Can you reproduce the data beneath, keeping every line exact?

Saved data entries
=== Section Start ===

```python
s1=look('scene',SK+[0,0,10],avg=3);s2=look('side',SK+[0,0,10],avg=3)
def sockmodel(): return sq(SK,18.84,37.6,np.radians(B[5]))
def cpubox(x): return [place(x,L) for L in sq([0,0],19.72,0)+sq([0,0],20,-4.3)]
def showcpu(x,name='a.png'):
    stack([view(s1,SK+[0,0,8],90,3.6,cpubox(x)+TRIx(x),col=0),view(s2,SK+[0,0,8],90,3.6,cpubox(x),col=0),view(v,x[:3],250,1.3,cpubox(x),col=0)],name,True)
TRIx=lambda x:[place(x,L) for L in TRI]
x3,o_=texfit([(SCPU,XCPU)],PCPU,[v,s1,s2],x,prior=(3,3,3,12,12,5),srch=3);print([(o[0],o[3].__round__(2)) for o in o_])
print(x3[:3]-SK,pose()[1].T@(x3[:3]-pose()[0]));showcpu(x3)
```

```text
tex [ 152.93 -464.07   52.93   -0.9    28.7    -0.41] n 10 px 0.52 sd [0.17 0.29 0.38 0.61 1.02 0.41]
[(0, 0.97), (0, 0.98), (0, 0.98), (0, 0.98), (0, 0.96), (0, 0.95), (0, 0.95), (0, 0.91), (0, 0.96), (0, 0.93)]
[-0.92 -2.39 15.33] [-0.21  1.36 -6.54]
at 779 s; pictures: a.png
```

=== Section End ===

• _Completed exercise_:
```python
s1=look('scene',SK+[0,0,10],avg=3);s2=look('side',SK+[0,0,10],avg=3)
def sockmodel(): return sq(SK,18.84,37.6,np.radians(B[5]))
def cpubox(x): return [place(x,L) for L in sq([0,0],19.72,0)+sq([0,0],20,-4.3)]
def showcpu(x,name='a.png'):
    stack([view(s1,SK+[0,0,8],90,3.6,cpubox(x)+TRIx(x),col=0),view(s2,SK+[0,0,8],90,3.6,cpubox(x),col=0),view(v,x[:3],250,1.3,cpubox(x),col=0)],name,True)
TRIx=lambda x:[place(x,L) for L in TRI]
x3,o_=texfit([(SCPU,XCPU)],PCPU,[v,s1,s2],x,prior=(3,3,3,12,12,5),srch=3);print([(o[0],o[3].__round__(2)) for o in o_])
print(x3[:3]-SK,pose()[1].T@(x3[:3]-pose()[0]));showcpu(x3)
```

```text
tex [ 152.93 -464.07   52.93   -0.9    28.7    -0.41] n 10 px 0.52 sd [0.17 0.29 0.38 0.61 1.02 0.41]
[(0, 0.97), (0, 0.98), (0, 0.98), (0, 0.98), (0, 0.96), (0, 0.95), (0, 0.95), (0, 0.91), (0, 0.96), (0, 0.93)]
[-0.92 -2.39 15.33] [-0.21  1.36 -6.54]
at 779 s; pictures: a.png
```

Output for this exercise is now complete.